Sports fan bigamy is frowned upon by anyone who cares about sports, and outside of traditional rivalries (Cowboys-Redskins, Yankees-Red Sox, etc.), the deepest hatred runs from Seattle to Pittsburgh, where the scars from Super Bowl XL will never heal.
Last week, Kissing Suzy Kolber noted that vice presidential candidate Sarah Palin told a Pittsburgh columnist that she cheers for the Steelers.
She adopted the Pittsburgh Steelers because of the team’s success in the 1970s and because there are no major professional teams in her state.
Just another mindless bandwagoner, right? Oh, but there’s more. From Sports Northwest:
Sarah Palin is a Seahawks fan. And not just a casual Seahawks fan, folks–Palin’s a member of the Seahawkers, the team’s official fan club.
I don’t want to go overboard and blow this out of proportion… but this bitch is Satan and I hope she dies.


On the other hand, she no fan of condoms… so we’re on the same page there.
She is NOT Satan. Satan knows what the Bush Doctrine is (in fact, it was his idea).
still. impregnating high school girls is a pretty sweet platform.
But she’s a hockey mom! And therefore ready to be President. So you obviously are sexist and hate America.
Suddenly, the web thinks that I’m interested in investing in a McCain/Palin “Compliance” fund.
I don’t like the sound of that.
Sarah Palin looks like she is the type of woman that makes her husband watch her bang black dudes.
I’m so glad there’s a politician out there willing to blatantly pander and say whatever needs to be said for a few extra votes. I get so tired of them making a stand, being honest and direct and such.
On a serious note, she really is a horrible cunt.
Note: those aren’t Vikings fans. They just have really, really intense orgies in Alaska.
Maybe she just wants to bang you AND Ape.
Id drill that north shore.
According to her, Jesus created the NFL so she has to be a fan of all teams.
/ten bucks says she has no idea who plays for either team
She shoots wolves from airplanes…as someone who is not a hunter, I find this a bit, shall we say, chickenshit. Does anyone here who hunts have an opinion on this?
Substitute Raiders fans for wolves, you’re onto something.
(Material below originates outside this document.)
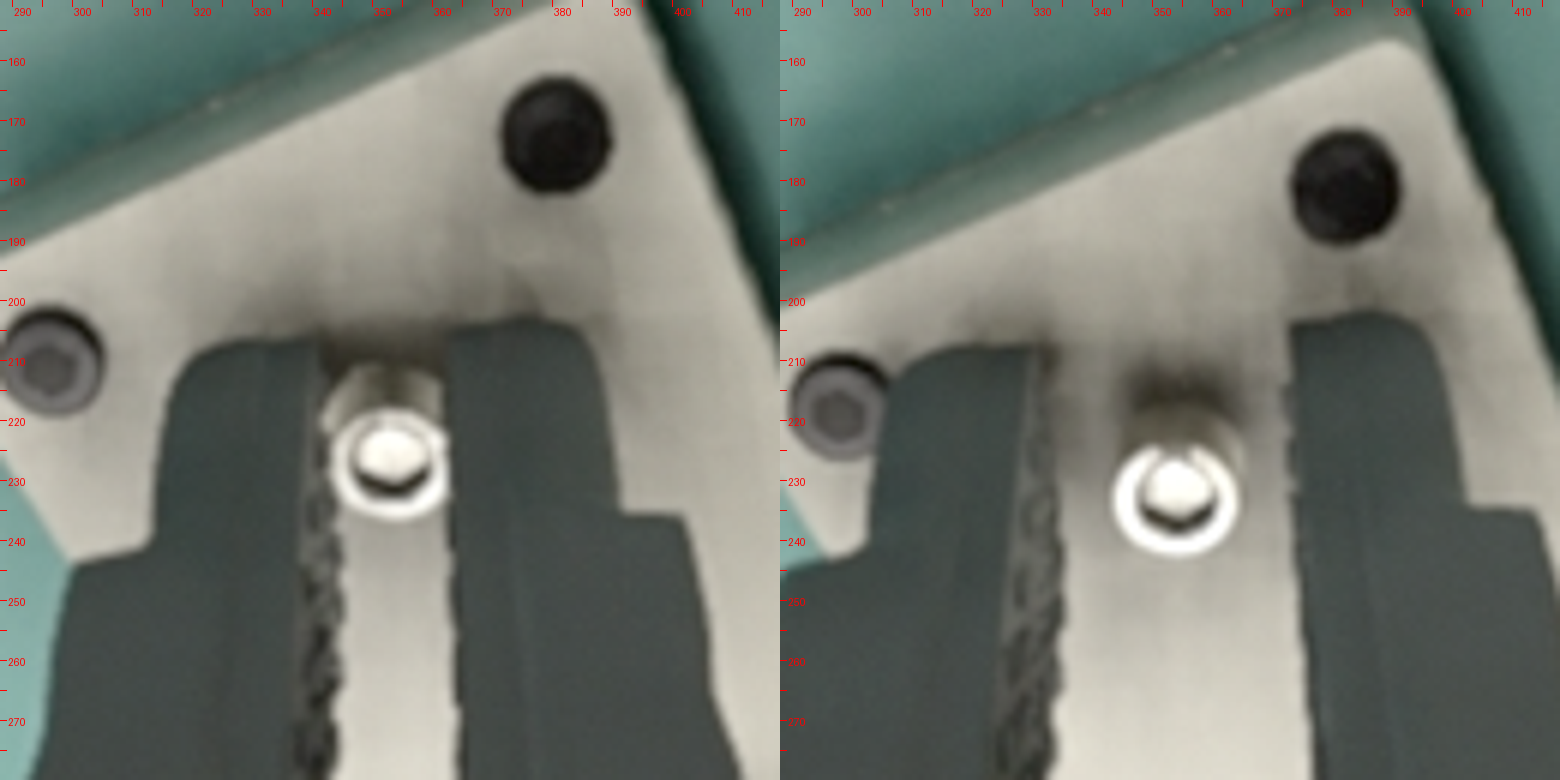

Anyone that runs, is a wolf.
Anyone that stands still, is a well-disciplined wolf.
Werewolf?
There wolf.
Although not a hunter myself, members of my family enjoy killing animals in the wild. They will tell you that yes, shooting from planes and/or shooting at “stocked” retreats means you’re a gigantic asshat.
(PS – I’ve had It’s Raining Men in my head for over an hour. To whoever wrote/sang It’s Raining Favre a few posts ago, I offer a hearty Fuck You.)
you know that one socially inept friend you have in college who, one time in his entire life, ALMOST closed the deal with a semi-decent looking girl, and has spent pretty much every day since talking about the ONE time that he ALMOST f*&ked a hot chick, because lord knows he will never, ever, ever come that close ever agai-oh, hi seahawks fan. i didnt see you standing there.
You can put lipstick on a Steelers fan, but unless it has a dick Rothlisberger won’t kiss it.
This is my nipple! This is my gun! This is for pinching! This is for fun! Whaa..?
LT Winslow +100000000000000000000000
I’m just saying my prayers that someone will challenge this two-faced battleaxe to locate Pakistan or Georgia or Iran on a map.
Q: How do you train a pit bull to lie upon command?
A: Put some lipstick on it.
C’mon Smello! I couldn’t help myself!
I think Biden should just drop trow and wave his penis at her on at the first debate.
@Swany: “Governor Palin, are you saying that if I used my senatorial penis to rape you right now, you would carry the child to term?”
I’ve not been keeping up with current events, which one is she?
+1 @ WhyDoYouAsk
Please let it be the grizzly fella, bottom right, and she dresses like that normally.
…this bitch is Satan and I hope she dies.
Tough, but fair.
You’d think Ms. Palin’s taste would run to teams with more religious overtones, such as the Vikings (Purple Jesus), Notre Dame (Touchdown Jesus)…oh yeah, I forgot the Seahawks have Dropped Pass Jesus, Short Punt Jesus, and Lame Duck Coach Jesus. Well, alrighty then.
Her kid may be retarded, but that pussy ain’t retarded!
Bob Barr for President.
Not like she wrote a best selling memoir saying she gave the Viet Cong the names of the Green Bay Packers offensive line as her squadron mates, then told people in Pennsylvania she gave them the names of the Steelers defensive line.
[blogs.abcnews.com]
So she forgot Super Bowl XL, she’s GILF-to-be!